Predicting the Neutrino Emission for the Sources in the H.E.S.S. Galactic Plane Survey

TL;DR

This paper predicts neutrino emissions from gamma-ray sources in the Milky Way based on observed spectra, providing a model to aid in neutrino detection and distinguish hadronic from leptonic origins.

Contribution

It introduces an observation-based, class-agnostic model for neutrino emission from Galactic gamma-ray sources, independent of source distance or environment.

Findings

Predicted neutrino fluxes for 78 gamma-ray sources.

Developed an empirical model for Galactic neutrino emission.

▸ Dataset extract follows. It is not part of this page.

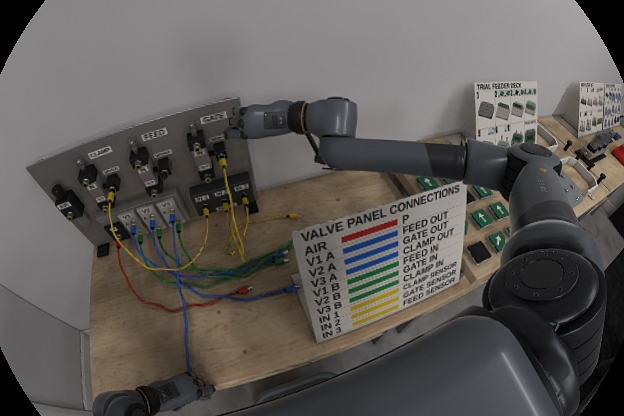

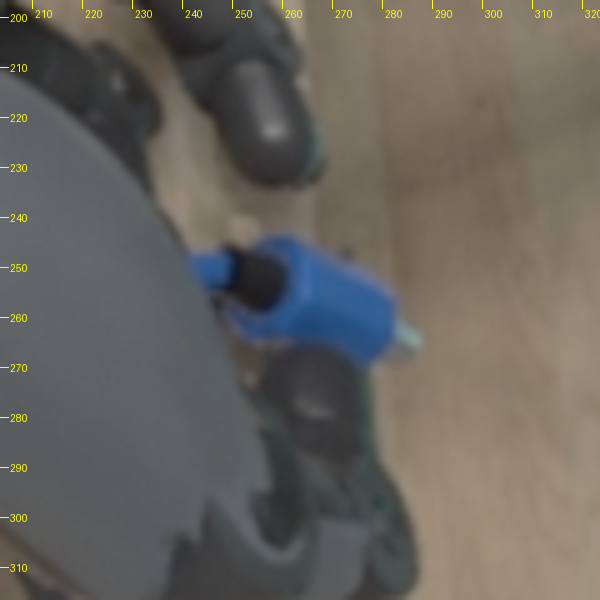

Facilitates targeted neutrino searches and source origin testing.

Abstract

The H.E.S.S. Galactic Plane Survey has detected very-high-energy (VHE) gamma-ray emission from 78 sources in the Milky Way. These sources belong to different object classes (pulsar wind nebulae, supernova remnants or binary systems) and some of these sources remain unidentified. The gamma-ray emission of these objects may be of leptonic or hadronic origin and gamma-ray observations alone cannot distinguish between these two scenarios. The detection of neutrino emission would provide evidence for a hadronic scenario in these objects. Based on the observed gamma-ray spectra we predict the neutrino emission of these sources under the hypothesis that the emission is solely of hadronic origin. This prediction relies entirely on observation and is independent of the source class, the distance or the ambient target material. We use these predictions to create an empirical model for the neutrino emission of the Milky Way. This model can be used to search for neutrino emission from individual gamma-ray sources as well as testing for neutrino emission from potential source populations in the Milky Way.